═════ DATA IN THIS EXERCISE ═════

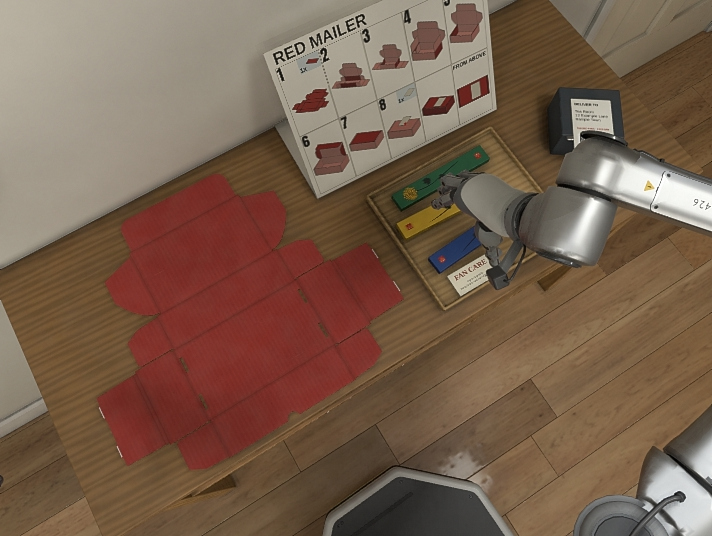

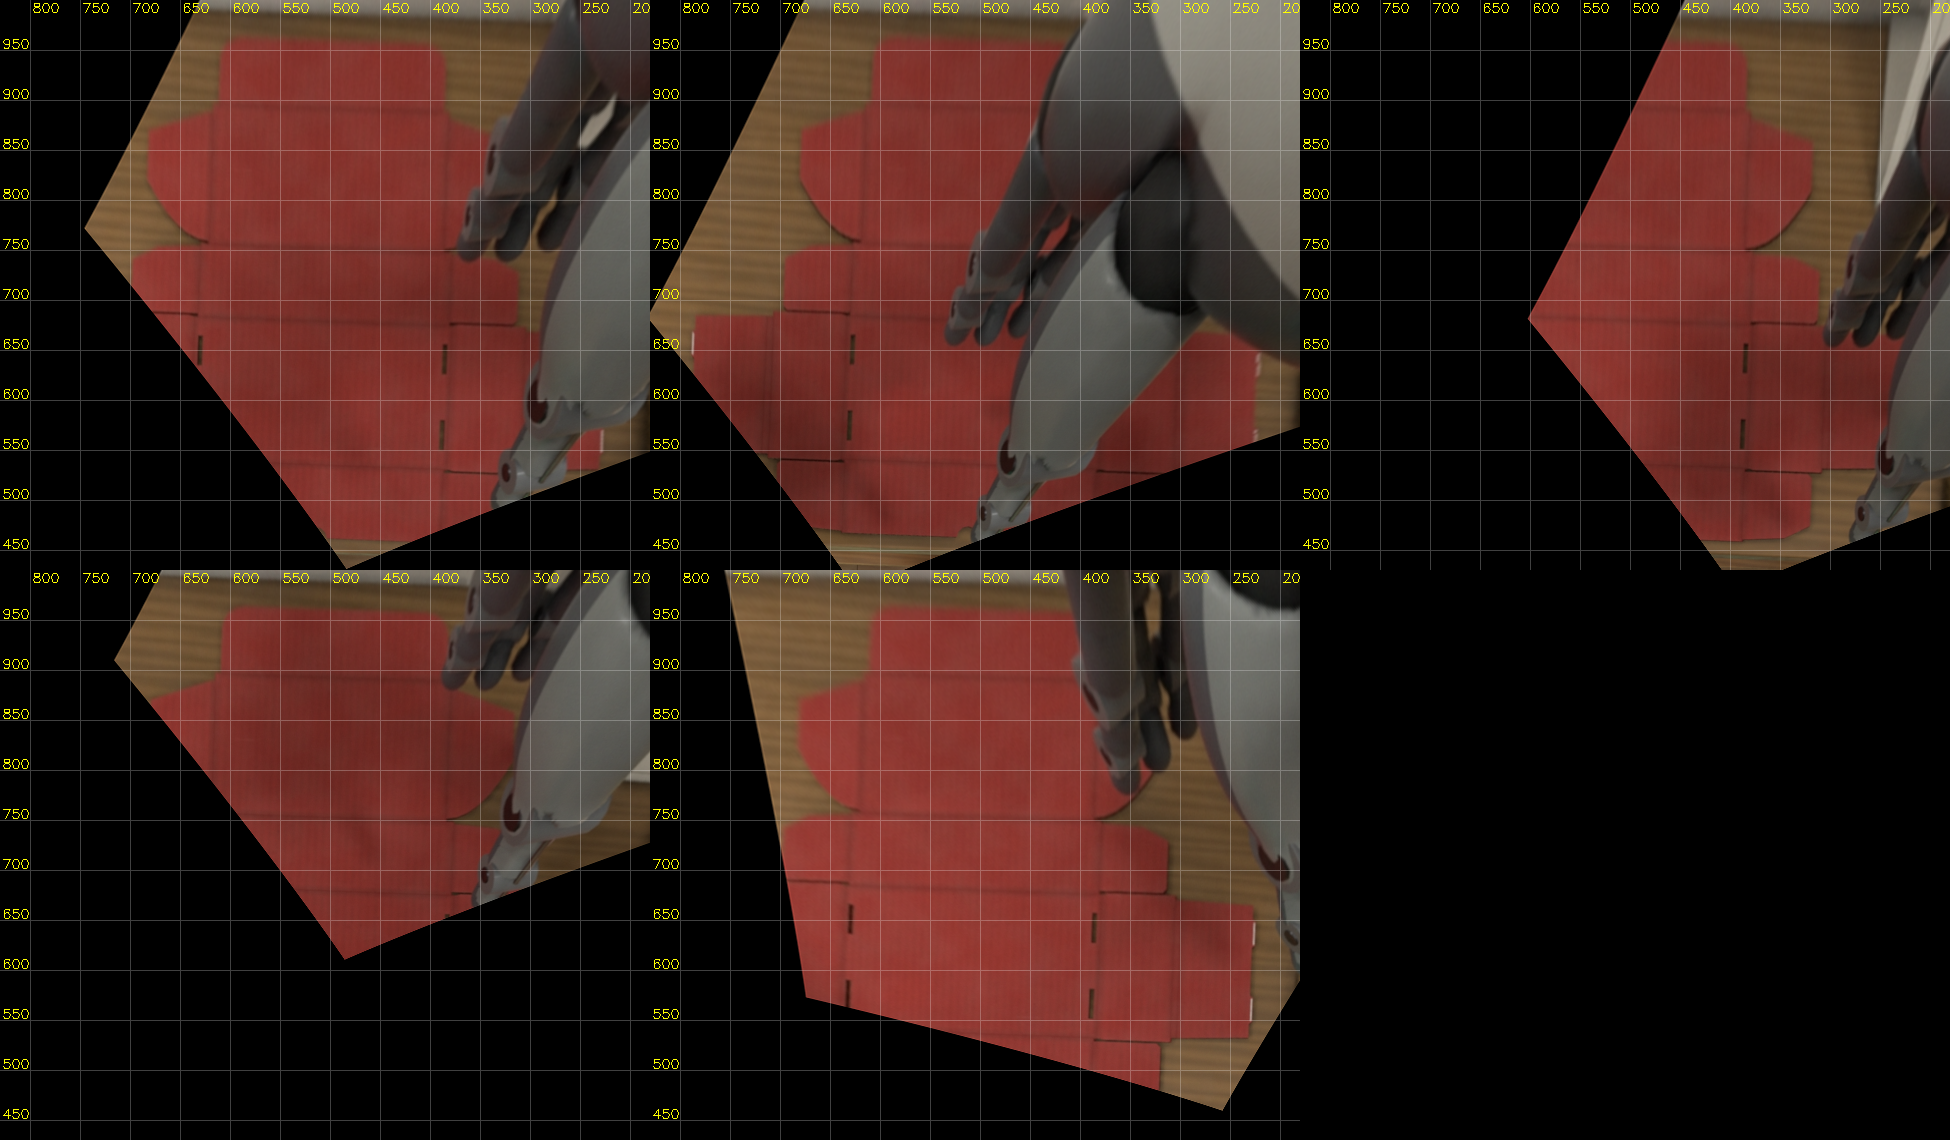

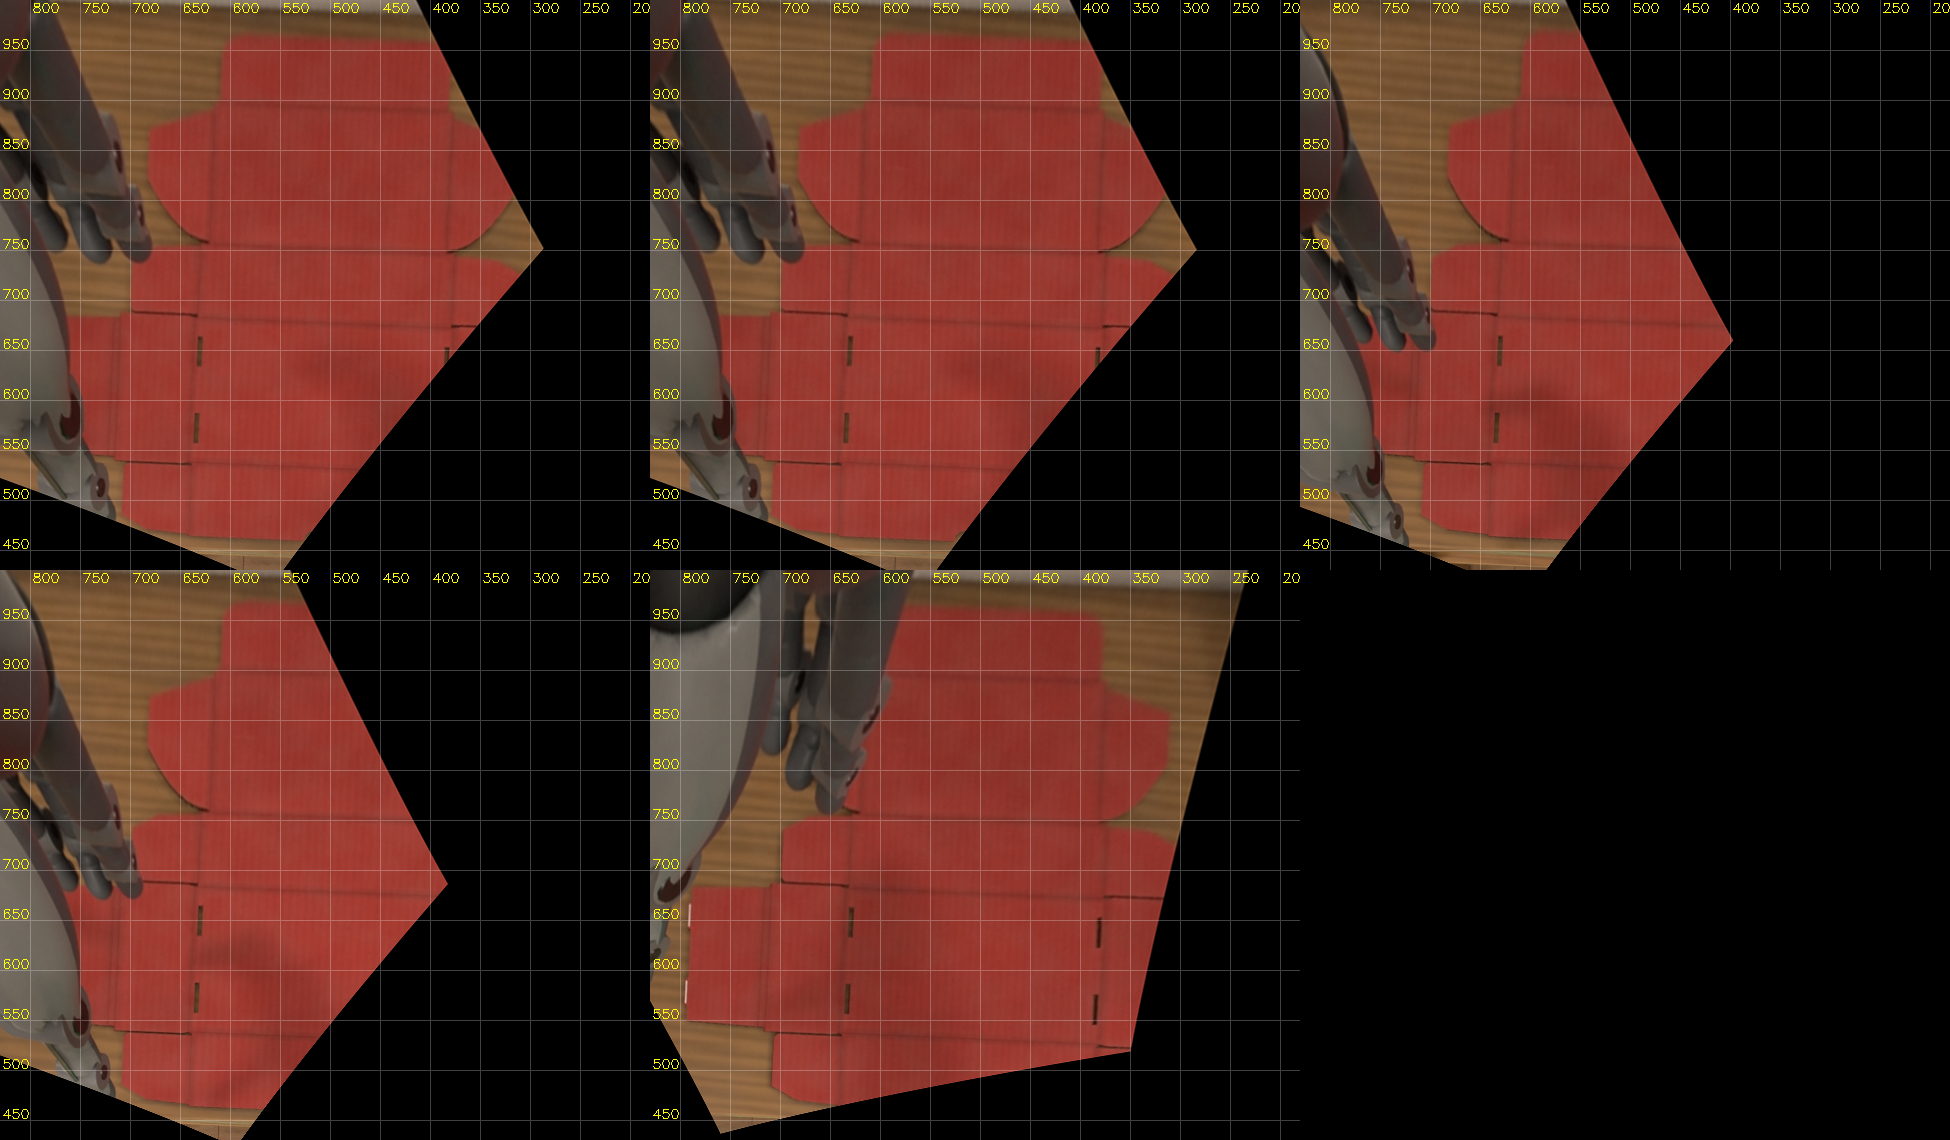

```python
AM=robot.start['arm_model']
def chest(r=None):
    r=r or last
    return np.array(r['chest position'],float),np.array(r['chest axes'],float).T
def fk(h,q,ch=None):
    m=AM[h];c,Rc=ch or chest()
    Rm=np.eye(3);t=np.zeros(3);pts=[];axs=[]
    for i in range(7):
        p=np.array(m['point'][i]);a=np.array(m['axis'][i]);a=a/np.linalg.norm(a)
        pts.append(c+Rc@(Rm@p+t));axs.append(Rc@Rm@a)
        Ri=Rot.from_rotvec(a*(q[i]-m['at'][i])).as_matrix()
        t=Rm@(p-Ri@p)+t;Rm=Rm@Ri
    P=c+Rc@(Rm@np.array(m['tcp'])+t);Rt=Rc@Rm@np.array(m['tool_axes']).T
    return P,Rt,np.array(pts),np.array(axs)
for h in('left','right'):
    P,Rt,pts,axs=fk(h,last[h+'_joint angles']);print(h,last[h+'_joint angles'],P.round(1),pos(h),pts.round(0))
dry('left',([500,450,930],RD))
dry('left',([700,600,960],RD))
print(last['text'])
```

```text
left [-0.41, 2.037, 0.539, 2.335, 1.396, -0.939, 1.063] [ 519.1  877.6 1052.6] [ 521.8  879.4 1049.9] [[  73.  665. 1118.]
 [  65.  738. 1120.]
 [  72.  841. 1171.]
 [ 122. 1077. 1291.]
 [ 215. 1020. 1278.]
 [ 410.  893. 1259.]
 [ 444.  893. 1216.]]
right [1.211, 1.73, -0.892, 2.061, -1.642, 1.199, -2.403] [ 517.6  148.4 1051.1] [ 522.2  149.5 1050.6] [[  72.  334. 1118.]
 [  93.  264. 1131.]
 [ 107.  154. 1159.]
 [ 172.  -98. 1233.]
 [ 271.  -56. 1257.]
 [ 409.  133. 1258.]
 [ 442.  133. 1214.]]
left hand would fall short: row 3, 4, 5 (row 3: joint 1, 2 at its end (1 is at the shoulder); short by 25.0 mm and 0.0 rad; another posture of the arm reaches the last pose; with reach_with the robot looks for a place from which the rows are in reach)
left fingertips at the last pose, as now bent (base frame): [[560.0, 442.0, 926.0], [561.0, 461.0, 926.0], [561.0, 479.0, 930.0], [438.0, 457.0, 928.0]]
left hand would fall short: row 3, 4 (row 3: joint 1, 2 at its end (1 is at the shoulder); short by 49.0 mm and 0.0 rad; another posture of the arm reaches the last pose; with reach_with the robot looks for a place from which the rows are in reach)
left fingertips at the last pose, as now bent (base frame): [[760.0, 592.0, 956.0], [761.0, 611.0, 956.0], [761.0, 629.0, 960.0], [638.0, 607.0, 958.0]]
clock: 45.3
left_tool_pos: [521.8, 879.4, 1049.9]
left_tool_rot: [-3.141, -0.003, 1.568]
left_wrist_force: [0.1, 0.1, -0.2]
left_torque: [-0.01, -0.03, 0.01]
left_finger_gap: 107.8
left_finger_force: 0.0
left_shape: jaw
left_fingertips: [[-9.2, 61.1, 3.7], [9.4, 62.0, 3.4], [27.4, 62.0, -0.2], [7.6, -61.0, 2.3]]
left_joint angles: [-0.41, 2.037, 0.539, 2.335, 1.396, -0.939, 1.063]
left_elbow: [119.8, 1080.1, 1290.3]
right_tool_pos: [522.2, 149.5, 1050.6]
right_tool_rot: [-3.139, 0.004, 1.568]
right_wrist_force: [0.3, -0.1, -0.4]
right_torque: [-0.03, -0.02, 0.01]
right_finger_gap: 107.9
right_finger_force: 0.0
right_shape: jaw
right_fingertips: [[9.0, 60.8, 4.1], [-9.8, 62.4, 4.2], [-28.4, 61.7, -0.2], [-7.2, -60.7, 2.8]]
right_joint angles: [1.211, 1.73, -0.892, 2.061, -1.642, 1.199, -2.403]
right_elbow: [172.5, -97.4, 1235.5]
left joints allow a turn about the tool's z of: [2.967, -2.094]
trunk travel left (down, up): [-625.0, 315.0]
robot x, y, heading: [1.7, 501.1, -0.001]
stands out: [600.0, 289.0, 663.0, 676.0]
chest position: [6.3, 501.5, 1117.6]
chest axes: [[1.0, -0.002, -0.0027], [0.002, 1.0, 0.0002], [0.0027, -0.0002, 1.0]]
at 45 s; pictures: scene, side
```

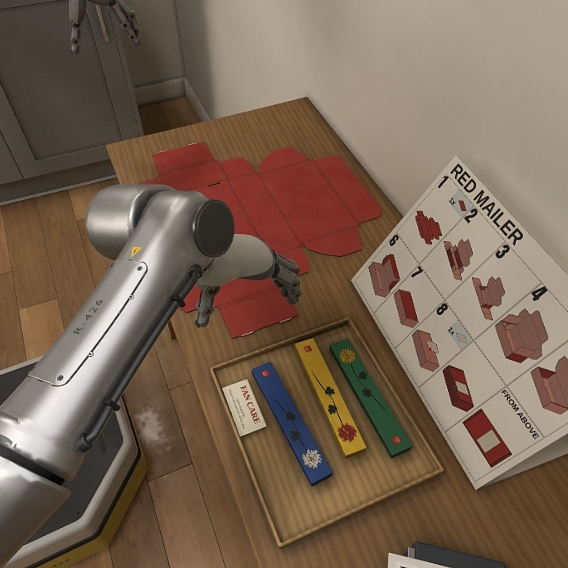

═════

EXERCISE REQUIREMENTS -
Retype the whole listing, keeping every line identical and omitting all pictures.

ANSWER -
```python
AM=robot.start['arm_model']
def chest(r=None):
    r=r or last
    return np.array(r['chest position'],float),np.array(r['chest axes'],float).T
def fk(h,q,ch=None):
    m=AM[h];c,Rc=ch or chest()
    Rm=np.eye(3);t=np.zeros(3);pts=[];axs=[]
    for i in range(7):
        p=np.array(m['point'][i]);a=np.array(m['axis'][i]);a=a/np.linalg.norm(a)
        pts.append(c+Rc@(Rm@p+t));axs.append(Rc@Rm@a)
        Ri=Rot.from_rotvec(a*(q[i]-m['at'][i])).as_matrix()
        t=Rm@(p-Ri@p)+t;Rm=Rm@Ri
    P=c+Rc@(Rm@np.array(m['tcp'])+t);Rt=Rc@Rm@np.array(m['tool_axes']).T
    return P,Rt,np.array(pts),np.array(axs)
for h in('left','right'):
    P,Rt,pts,axs=fk(h,last[h+'_joint angles']);print(h,last[h+'_joint angles'],P.round(1),pos(h),pts.round(0))
dry('left',([500,450,930],RD))
dry('left',([700,600,960],RD))
print(last['text'])
```

```text
left [-0.41, 2.037, 0.539, 2.335, 1.396, -0.939, 1.063] [ 519.1  877.6 1052.6] [ 521.8  879.4 1049.9] [[  73.  665. 1118.]
 [  65.  738. 1120.]
 [  72.  841. 1171.]
 [ 122. 1077. 1291.]
 [ 215. 1020. 1278.]
 [ 410.  893. 1259.]
 [ 444.  893. 1216.]]
right [1.211, 1.73, -0.892, 2.061, -1.642, 1.199, -2.403] [ 517.6  148.4 1051.1] [ 522.2  149.5 1050.6] [[  72.  334. 1118.]
 [  93.  264. 1131.]
 [ 107.  154. 1159.]
 [ 172.  -98. 1233.]
 [ 271.  -56. 1257.]
 [ 409.  133. 1258.]
 [ 442.  133. 1214.]]
left hand would fall short: row 3, 4, 5 (row 3: joint 1, 2 at its end (1 is at the shoulder); short by 25.0 mm and 0.0 rad; another posture of the arm reaches the last pose; with reach_with the robot looks for a place from which the rows are in reach)
left fingertips at the last pose, as now bent (base frame): [[560.0, 442.0, 926.0], [561.0, 461.0, 926.0], [561.0, 479.0, 930.0], [438.0, 457.0, 928.0]]
left hand would fall short: row 3, 4 (row 3: joint 1, 2 at its end (1 is at the shoulder); short by 49.0 mm and 0.0 rad; another posture of the arm reaches the last pose; with reach_with the robot looks for a place from which the rows are in reach)
left fingertips at the last pose, as now bent (base frame): [[760.0, 592.0, 956.0], [761.0, 611.0, 956.0], [761.0, 629.0, 960.0], [638.0, 607.0, 958.0]]
clock: 45.3
left_tool_pos: [521.8, 879.4, 1049.9]
left_tool_rot: [-3.141, -0.003, 1.568]
left_wrist_force: [0.1, 0.1, -0.2]
left_torque: [-0.01, -0.03, 0.01]
left_finger_gap: 107.8
left_finger_force: 0.0
left_shape: jaw
left_fingertips: [[-9.2, 61.1, 3.7], [9.4, 62.0, 3.4], [27.4, 62.0, -0.2], [7.6, -61.0, 2.3]]
left_joint angles: [-0.41, 2.037, 0.539, 2.335, 1.396, -0.939, 1.063]
left_elbow: [119.8, 1080.1, 1290.3]
right_tool_pos: [522.2, 149.5, 1050.6]
right_tool_rot: [-3.139, 0.004, 1.568]
right_wrist_force: [0.3, -0.1, -0.4]
right_torque: [-0.03, -0.02, 0.01]
right_finger_gap: 107.9
right_finger_force: 0.0
right_shape: jaw
right_fingertips: [[9.0, 60.8, 4.1], [-9.8, 62.4, 4.2], [-28.4, 61.7, -0.2], [-7.2, -60.7, 2.8]]
right_joint angles: [1.211, 1.73, -0.892, 2.061, -1.642, 1.199, -2.403]
right_elbow: [172.5, -97.4, 1235.5]
left joints allow a turn about the tool's z of: [2.967, -2.094]
trunk travel left (down, up): [-625.0, 315.0]
robot x, y, heading: [1.7, 501.1, -0.001]
stands out: [600.0, 289.0, 663.0, 676.0]
chest position: [6.3, 501.5, 1117.6]
chest axes: [[1.0, -0.002, -0.0027], [0.002, 1.0, 0.0002], [0.0027, -0.0002, 1.0]]
at 45 s; pictures: scene, side
```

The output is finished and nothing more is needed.